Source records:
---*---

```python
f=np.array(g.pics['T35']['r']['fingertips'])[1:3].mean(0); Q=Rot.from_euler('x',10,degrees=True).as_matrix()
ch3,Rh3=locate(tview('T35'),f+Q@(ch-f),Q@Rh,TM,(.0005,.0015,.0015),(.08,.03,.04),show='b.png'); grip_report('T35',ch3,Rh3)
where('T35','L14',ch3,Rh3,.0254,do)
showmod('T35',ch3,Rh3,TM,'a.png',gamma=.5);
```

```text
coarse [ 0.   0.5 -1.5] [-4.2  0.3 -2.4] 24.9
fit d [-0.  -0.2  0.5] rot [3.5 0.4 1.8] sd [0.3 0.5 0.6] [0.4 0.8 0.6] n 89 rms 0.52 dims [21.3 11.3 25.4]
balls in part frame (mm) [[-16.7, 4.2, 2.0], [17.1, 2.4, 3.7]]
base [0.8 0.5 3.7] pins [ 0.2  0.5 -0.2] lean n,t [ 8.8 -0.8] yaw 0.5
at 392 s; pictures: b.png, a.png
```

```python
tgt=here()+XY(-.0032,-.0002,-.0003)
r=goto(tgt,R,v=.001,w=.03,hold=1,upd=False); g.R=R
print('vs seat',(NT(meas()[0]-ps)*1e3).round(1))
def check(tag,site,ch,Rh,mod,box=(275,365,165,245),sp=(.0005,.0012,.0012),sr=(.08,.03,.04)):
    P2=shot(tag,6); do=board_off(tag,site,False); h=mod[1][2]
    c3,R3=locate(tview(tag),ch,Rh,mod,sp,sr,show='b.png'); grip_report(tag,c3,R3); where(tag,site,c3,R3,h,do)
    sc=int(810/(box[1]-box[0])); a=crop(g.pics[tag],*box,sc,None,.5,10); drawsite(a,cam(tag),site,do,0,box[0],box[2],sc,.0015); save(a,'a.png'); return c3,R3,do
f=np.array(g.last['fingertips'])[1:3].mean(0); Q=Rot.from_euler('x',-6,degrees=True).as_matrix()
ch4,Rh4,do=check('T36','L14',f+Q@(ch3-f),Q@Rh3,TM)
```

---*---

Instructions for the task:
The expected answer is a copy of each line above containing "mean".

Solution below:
f=np.array(g.pics['T35']['r']['fingertips'])[1:3].mean(0); Q=Rot.from_euler('x',10,degrees=True).as_matrix()
f=np.array(g.last['fingertips'])[1:3].mean(0); Q=Rot.from_euler('x',-6,degrees=True).as_matrix()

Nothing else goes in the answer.